Pertempuran Poker Online untuk Mendapatkan Status Yang Sah di Amerika Serikat

Poker online telah ada dari waktu ke waktu. Namun, ia telah melihat perubahan besar selama keberadaannya. Sebagai contoh, bentuk pertama dari poker online bermunculan di akhir 1990-an, dimainkan melalui protokol obrolan yang disebut IRC. Bentuk-bentuk awal dari IRC poker membutuhkan pemain untuk mengirim perintah tekstual, tetapi itu tidak terlalu lama sebelum pihak yang berkepentingan menciptakan lebih banyak interface pengguna intensif grafis yang menggunakan sistem point and click. Tidak hanya di situ, pada tahun 1998 Planet Poker diluncurkan dan dunia menyaksikan permainan pertama dari poker online yang melibatkan uang sungguhan.

Bagaimana poker online menghadapi hukum dan anggota perlemen?

Mungkin tidak terlalu mengejutkan, bentuk poker online ini terbukti sangat populer. Namun, pada Planet Poker memiliki masalah serius yang dihadapi seperti kurangnya fitur dan kurangnya responsif, yang tidak terbantu oleh ketergantungannya pada pemasok software pihak ketiga yang memiliki masalah lainnya. Karena itu, Planet Poker segera disusul oleh layanan baru yang bernama Paradise Poker yang diluncurkan pada tahun 1999, sehingga di awal 2000-an periode kompetisi yang sengit terjadi dan karena semakin banyak pihak melihat potensi di pasar yang meledak.

Ketika poker online menjadi lebih dan lebih menonjol di mata publik, pembuat hukum di Amerika Serikat dan di tempat lainnya menjadi semakin sadar akan keberadaan poker online ini. Akibatnya, pada Februari 2005 Dewan Perwakilan di negara bagian Dakota Utara mengeluarkan undang-undang yang akan melegalkan poker online. Namun, upaya ini ternyata tidak berhasil karena Senat Negara menolaknya ketika Departemen Kehakiman AS mengirim memo yang menyatakan pendapatnya bahwa perjudian online menurut hukum federal bisa dikatakan ilegal

Terlepas dari itu, jelas bahwa anggota parlemen sudah tertarik pada poker online. Tak lama kemudian, Presiden George W. Bush menandatangani SAFE Port Act, maksudnya untuk membuat pelabuhan AS lebih aman dari ancaman potensial. Namun, SAFE Port Act memuat ketentuan yang disebut Undang-Undang Penegakan Perjudian Internet yang Melanggar Hukum tahun 2006, yang melarang pembuatan, pengiriman, dan penerimaan taruhan online di negara-negara bagian di mana tindakan tersebut akan dianggap ilegal. Akibatnya, sejumlah penyedia layanan poker online menutup operasi mereka di Amerika Serikat.

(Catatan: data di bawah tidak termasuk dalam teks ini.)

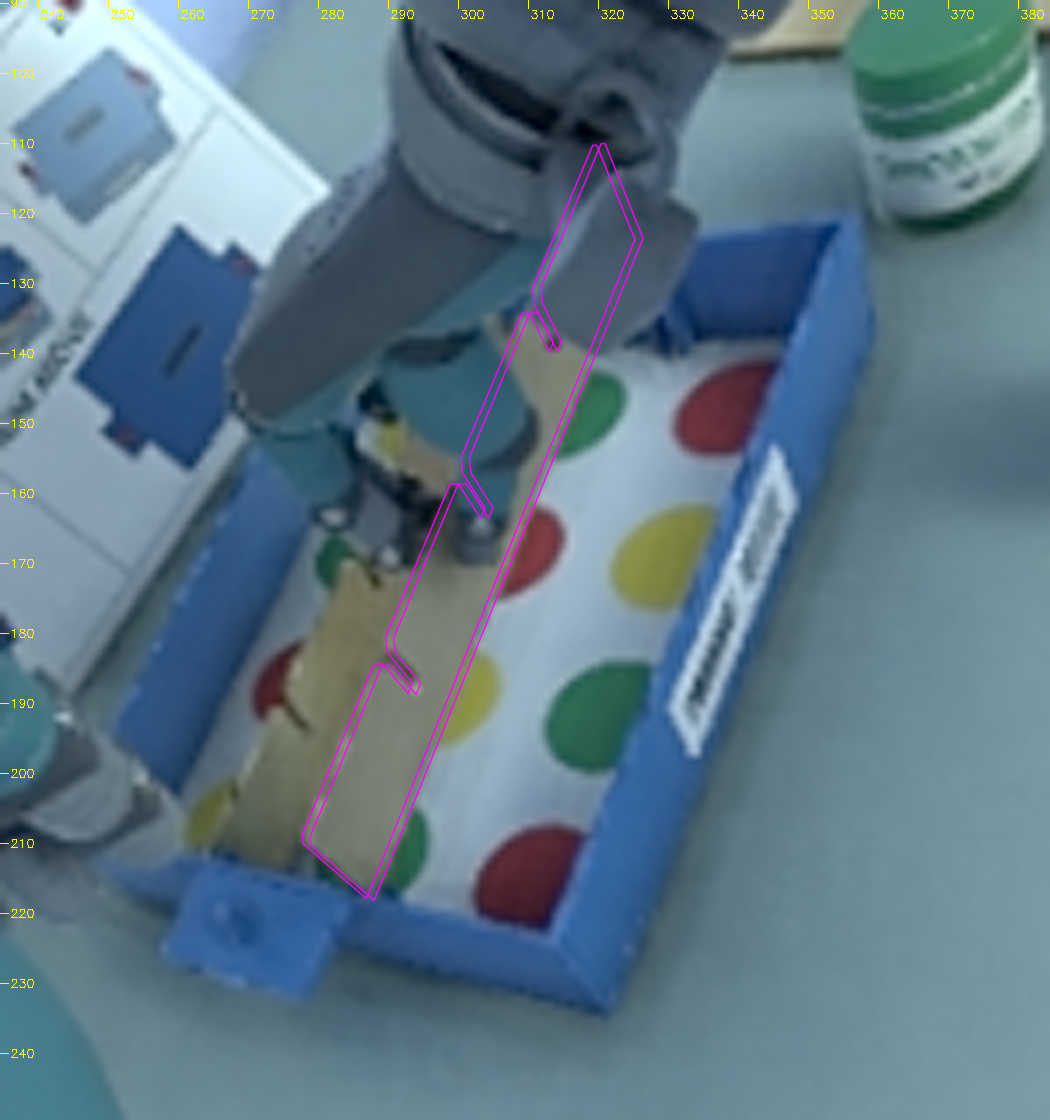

Saat ini, pasak sudah tinggi, artinya ada banyak oposisi terhadap ketentuan baru. Misalnya, grup minat nirlaba bernama Poker Players Alliance menerima dorongan yang cukup besar. Demikian juga, organisasi nirlaba lainnya muncul dengan tujuan memperjuangkan hak individu yang tertarik untuk berjudi online selama perlindungan yang tepat telah diberlakukan. Akibatnya, ada cukup banyak pertikaian tentang masalah ini di Amerika Serikat di tingkat federal.

Singkatnya, pemerintah federal AS membawa kasus terhadap para pendiri tiga penyedia layanan poker online terbesar serta beberapa rekanan mereka yang mengklaim bahwa mereka telah melanggar Undang-Undang Penegakan Pertaruhan Judi Internet tahun 2006, sehingga menghasilkan apa yang telah diketahui di dunia poker online sebagai Black Friday.

Apa status poker online di mata hukum di Amerika Serikat?

Sejak saat itu, poker online memiliki status hukum yang agak suram di Amerika Serikat secara keseluruhan karena bahasa yang tidak tepat dalam bagian legislasi yang relevan. Akibatnya, beberapa penyedia layanan poker online telah menarik layanan mereka karena kekhawatiran, sedangkan yang lain tetap tinggal karena apa yang mungkin merupakan toleransi risiko yang lebih tinggi di pihak mereka. Dengan demikian, status hukumnya jauh lebih jelas di beberapa negara bagian di mana pembuat undang-undang turun pada masalah di satu sisi atau yang lain.